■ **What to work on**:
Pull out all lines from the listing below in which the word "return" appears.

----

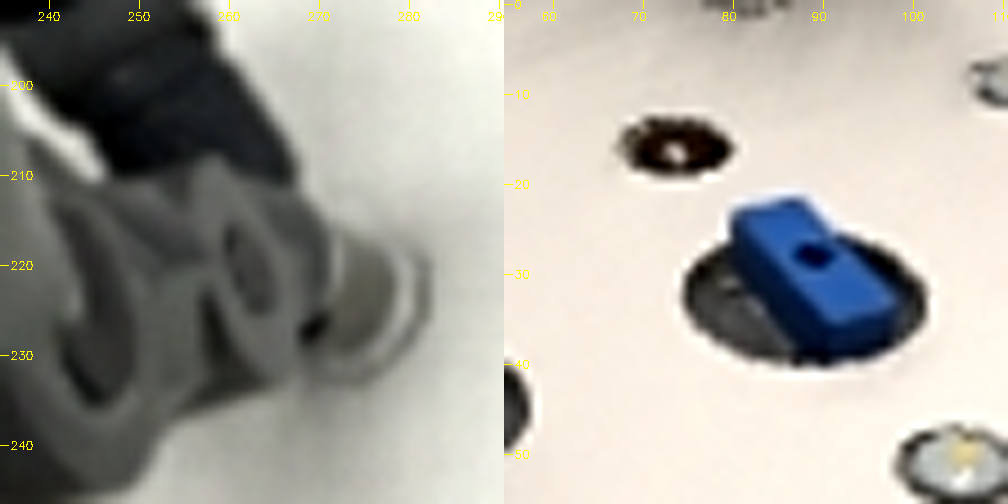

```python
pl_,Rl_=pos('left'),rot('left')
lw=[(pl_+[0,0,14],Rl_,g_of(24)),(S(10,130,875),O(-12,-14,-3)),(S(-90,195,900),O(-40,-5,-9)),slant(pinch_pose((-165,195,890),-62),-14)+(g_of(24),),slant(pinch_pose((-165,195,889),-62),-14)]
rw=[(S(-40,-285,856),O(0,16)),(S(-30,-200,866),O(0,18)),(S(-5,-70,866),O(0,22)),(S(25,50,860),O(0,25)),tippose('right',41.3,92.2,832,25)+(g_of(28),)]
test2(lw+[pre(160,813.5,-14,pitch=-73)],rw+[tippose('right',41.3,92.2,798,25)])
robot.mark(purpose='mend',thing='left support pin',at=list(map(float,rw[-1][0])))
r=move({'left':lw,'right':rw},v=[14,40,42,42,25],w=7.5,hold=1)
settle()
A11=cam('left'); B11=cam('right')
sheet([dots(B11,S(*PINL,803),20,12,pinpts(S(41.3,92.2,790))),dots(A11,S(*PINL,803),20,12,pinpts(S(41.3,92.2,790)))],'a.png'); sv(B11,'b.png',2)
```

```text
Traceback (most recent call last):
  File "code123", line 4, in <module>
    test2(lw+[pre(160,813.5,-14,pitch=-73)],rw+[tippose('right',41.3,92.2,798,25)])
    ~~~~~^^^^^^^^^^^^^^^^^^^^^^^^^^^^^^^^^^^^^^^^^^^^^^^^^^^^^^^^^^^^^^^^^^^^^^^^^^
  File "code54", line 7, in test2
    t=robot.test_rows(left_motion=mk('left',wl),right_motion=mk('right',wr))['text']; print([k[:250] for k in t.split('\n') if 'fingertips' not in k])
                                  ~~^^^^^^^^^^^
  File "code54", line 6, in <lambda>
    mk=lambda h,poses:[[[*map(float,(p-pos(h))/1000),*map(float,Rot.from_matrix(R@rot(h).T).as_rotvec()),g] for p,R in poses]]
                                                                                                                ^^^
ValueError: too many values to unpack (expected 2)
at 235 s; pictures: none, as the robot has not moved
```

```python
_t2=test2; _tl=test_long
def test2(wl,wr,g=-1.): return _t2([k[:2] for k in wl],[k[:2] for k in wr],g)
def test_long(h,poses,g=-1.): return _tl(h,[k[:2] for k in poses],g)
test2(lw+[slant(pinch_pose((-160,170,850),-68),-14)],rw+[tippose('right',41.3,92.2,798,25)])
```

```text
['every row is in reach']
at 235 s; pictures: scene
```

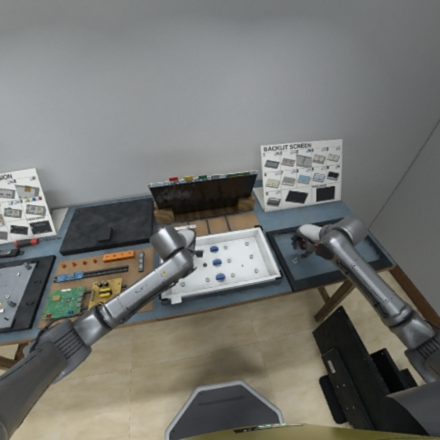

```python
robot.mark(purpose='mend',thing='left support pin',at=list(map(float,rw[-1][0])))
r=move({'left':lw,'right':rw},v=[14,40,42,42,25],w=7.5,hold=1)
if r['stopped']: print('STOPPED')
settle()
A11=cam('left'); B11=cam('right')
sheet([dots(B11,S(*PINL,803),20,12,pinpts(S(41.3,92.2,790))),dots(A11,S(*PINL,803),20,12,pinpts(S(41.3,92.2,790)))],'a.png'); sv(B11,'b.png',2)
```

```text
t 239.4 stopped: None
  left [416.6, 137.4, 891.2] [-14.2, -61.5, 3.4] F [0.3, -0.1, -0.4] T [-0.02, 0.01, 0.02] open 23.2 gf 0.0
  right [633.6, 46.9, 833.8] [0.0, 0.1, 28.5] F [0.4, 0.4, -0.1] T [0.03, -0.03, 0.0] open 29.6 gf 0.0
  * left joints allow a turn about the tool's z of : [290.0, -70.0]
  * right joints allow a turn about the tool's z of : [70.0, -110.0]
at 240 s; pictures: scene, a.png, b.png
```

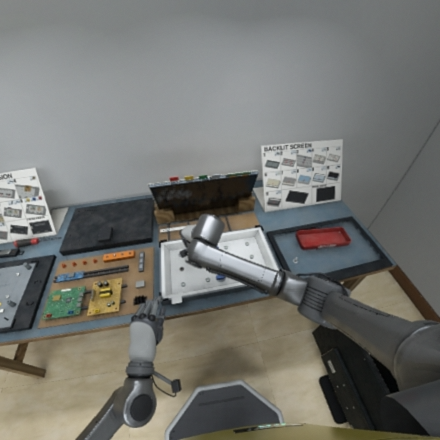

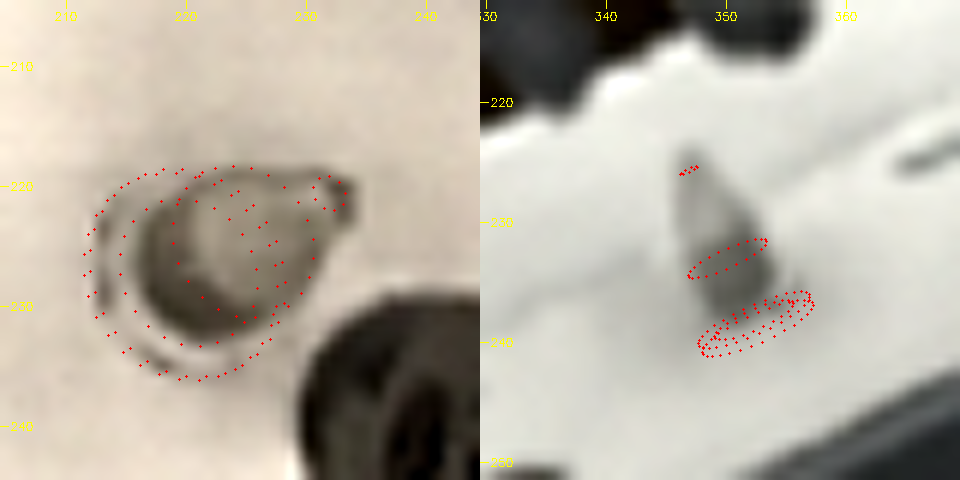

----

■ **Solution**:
def test2(wl,wr,g=-1.): return _t2([k[:2] for k in wl],[k[:2] for k in wr],g)
def test_long(h,poses,g=-1.): return _tl(h,[k[:2] for k in poses],g)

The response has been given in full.